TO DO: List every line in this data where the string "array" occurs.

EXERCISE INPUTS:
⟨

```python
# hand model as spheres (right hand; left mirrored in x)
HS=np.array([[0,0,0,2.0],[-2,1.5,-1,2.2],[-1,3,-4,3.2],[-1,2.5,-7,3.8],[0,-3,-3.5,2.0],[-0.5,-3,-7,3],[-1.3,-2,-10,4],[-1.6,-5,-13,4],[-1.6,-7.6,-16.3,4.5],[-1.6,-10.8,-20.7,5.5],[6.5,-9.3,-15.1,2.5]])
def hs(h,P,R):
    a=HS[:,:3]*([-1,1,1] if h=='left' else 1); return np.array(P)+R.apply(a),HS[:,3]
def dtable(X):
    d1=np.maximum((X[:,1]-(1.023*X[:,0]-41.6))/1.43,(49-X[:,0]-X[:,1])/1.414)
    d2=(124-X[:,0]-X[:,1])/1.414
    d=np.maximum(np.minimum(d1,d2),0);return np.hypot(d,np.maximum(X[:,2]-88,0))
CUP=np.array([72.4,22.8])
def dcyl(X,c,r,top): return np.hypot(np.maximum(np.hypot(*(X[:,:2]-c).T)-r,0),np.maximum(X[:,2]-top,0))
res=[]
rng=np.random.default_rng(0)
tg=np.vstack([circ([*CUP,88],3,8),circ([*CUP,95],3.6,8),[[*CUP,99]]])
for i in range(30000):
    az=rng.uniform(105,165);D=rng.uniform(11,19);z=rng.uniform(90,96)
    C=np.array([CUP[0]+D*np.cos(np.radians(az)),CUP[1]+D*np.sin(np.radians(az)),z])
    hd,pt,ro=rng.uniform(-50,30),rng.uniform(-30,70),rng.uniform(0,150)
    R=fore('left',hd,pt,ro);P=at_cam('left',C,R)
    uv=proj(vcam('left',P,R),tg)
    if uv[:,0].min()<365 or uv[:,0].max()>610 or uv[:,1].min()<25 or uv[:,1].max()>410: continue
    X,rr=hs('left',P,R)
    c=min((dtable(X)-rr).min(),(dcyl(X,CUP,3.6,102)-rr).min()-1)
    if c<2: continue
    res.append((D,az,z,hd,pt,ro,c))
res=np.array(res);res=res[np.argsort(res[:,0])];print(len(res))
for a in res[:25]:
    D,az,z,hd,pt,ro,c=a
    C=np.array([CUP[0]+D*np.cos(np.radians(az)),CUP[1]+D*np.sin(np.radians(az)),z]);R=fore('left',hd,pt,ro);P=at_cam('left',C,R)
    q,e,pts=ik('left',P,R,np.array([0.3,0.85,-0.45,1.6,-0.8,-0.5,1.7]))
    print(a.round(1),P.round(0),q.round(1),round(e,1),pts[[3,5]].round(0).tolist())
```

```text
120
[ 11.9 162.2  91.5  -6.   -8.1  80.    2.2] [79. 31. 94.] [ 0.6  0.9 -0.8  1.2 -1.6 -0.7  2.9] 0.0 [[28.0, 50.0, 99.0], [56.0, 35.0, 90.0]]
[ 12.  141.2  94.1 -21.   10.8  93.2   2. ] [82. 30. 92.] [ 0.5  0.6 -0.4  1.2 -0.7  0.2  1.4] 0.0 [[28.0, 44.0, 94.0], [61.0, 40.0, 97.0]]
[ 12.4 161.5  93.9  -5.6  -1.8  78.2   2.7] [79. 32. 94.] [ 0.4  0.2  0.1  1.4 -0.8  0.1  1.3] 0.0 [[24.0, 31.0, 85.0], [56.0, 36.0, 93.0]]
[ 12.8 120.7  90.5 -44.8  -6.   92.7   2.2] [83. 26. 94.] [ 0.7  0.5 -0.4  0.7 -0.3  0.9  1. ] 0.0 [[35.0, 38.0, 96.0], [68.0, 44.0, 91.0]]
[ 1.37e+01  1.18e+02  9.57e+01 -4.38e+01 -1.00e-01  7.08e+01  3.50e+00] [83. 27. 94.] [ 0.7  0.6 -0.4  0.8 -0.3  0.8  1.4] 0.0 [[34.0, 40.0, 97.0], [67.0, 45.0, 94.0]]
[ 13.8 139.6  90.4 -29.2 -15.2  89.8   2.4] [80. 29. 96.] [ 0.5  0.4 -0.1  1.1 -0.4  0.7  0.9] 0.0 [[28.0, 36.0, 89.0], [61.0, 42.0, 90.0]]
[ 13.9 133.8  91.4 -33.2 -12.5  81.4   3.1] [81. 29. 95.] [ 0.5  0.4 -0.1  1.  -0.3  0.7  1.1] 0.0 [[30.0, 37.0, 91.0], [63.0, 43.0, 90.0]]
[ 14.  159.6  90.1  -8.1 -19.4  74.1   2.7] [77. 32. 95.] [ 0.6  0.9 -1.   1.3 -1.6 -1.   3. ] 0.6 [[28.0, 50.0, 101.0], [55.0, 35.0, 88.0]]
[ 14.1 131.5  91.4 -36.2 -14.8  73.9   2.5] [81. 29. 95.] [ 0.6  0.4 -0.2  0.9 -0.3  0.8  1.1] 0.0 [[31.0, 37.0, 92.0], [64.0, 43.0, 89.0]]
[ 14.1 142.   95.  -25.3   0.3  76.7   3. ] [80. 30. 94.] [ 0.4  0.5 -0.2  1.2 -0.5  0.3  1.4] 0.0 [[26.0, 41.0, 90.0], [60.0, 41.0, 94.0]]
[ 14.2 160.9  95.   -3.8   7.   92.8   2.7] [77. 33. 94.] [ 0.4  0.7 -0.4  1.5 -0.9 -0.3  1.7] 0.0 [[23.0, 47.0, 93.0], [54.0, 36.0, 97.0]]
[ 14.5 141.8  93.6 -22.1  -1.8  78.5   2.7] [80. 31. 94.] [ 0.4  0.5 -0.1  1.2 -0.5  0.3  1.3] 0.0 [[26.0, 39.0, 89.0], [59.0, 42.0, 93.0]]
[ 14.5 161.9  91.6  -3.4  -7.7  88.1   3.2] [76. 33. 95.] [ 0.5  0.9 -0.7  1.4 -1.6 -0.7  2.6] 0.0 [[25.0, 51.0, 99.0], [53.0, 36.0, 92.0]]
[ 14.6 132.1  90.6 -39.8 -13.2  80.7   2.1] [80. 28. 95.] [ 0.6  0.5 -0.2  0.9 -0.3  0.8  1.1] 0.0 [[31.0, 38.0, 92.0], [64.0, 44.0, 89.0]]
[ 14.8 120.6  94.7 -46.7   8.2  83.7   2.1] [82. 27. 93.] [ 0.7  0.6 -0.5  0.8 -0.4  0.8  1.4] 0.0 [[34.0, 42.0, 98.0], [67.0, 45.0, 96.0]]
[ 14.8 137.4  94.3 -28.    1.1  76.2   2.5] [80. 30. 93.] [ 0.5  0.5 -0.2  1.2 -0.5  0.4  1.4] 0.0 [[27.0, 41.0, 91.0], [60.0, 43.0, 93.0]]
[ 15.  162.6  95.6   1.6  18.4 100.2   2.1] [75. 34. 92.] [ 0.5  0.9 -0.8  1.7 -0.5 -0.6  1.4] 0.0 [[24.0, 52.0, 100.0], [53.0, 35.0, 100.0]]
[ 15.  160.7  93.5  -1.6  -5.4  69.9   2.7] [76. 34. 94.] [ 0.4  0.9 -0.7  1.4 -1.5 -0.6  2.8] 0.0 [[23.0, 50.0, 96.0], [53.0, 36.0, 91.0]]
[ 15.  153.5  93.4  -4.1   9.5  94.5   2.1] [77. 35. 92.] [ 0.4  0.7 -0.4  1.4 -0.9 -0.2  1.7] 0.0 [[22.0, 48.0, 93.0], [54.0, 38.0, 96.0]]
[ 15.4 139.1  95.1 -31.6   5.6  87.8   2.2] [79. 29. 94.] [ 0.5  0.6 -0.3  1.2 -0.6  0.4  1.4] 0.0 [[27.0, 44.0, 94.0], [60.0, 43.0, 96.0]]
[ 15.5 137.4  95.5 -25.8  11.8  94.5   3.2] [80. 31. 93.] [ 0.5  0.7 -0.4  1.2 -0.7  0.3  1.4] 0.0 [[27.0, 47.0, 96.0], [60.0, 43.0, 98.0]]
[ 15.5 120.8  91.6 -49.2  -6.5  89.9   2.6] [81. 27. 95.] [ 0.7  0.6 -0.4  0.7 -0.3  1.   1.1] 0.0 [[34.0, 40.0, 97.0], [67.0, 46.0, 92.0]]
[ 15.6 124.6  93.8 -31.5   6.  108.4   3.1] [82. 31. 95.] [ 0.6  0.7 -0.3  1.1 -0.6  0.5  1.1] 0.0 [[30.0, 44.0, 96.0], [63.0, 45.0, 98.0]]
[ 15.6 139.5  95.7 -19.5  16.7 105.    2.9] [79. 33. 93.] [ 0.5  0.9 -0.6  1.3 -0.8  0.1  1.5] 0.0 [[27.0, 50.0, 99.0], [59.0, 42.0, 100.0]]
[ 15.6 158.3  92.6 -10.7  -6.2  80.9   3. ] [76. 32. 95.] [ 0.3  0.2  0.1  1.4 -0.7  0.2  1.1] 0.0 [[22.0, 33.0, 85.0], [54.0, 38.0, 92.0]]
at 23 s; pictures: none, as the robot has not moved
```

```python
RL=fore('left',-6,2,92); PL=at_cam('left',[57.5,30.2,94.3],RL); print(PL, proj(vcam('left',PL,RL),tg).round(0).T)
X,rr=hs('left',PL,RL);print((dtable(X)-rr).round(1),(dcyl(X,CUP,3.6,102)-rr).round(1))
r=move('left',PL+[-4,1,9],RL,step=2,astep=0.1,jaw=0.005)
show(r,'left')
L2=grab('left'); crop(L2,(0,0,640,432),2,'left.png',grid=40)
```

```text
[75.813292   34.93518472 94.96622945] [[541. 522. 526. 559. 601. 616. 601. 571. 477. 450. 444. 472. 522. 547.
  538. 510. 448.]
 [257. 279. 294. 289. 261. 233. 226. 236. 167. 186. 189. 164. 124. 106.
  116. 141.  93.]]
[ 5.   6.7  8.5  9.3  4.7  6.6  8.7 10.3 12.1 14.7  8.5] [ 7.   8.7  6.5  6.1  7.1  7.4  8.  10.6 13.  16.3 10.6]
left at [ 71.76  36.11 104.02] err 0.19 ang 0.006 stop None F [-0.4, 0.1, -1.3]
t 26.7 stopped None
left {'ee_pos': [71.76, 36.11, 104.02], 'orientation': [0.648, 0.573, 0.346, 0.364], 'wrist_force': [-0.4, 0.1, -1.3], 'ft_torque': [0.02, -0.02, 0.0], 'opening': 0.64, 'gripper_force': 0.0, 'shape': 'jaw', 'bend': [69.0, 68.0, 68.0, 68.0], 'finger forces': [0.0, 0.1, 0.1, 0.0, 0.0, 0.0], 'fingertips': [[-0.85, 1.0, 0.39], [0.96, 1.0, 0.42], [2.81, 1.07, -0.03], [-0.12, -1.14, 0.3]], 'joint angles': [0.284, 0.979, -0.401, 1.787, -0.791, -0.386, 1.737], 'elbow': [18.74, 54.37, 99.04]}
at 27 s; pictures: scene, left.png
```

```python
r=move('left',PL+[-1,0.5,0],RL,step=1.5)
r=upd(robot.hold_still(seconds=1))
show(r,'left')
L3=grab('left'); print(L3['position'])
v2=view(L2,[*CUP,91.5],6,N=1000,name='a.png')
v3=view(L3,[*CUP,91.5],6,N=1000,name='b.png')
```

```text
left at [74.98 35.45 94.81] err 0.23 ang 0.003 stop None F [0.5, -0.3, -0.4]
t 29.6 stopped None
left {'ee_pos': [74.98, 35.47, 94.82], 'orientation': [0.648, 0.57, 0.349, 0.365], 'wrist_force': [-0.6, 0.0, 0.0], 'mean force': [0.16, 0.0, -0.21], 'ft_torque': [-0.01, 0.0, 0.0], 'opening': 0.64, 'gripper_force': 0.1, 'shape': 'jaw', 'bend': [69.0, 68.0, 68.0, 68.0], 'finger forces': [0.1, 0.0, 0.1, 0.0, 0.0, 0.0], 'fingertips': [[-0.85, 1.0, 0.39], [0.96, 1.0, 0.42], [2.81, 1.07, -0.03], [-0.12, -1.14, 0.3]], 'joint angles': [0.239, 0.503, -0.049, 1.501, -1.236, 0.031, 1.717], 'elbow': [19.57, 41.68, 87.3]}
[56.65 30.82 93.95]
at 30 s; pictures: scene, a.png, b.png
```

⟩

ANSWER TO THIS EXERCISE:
HS=np.array([[0,0,0,2.0],[-2,1.5,-1,2.2],[-1,3,-4,3.2],[-1,2.5,-7,3.8],[0,-3,-3.5,2.0],[-0.5,-3,-7,3],[-1.3,-2,-10,4],[-1.6,-5,-13,4],[-1.6,-7.6,-16.3,4.5],[-1.6,-10.8,-20.7,5.5],[6.5,-9.3,-15.1,2.5]])
    a=HS[:,:3]*([-1,1,1] if h=='left' else 1); return np.array(P)+R.apply(a),HS[:,3]
CUP=np.array([72.4,22.8])
    C=np.array([CUP[0]+D*np.cos(np.radians(az)),CUP[1]+D*np.sin(np.radians(az)),z])
res=np.array(res);res=res[np.argsort(res[:,0])];print(len(res))
    C=np.array([CUP[0]+D*np.cos(np.radians(az)),CUP[1]+D*np.sin(np.radians(az)),z]);R=fore('left',hd,pt,ro);P=at_cam('left',C,R)
    q,e,pts=ik('left',P,R,np.array([0.3,0.85,-0.45,1.6,-0.8,-0.5,1.7]))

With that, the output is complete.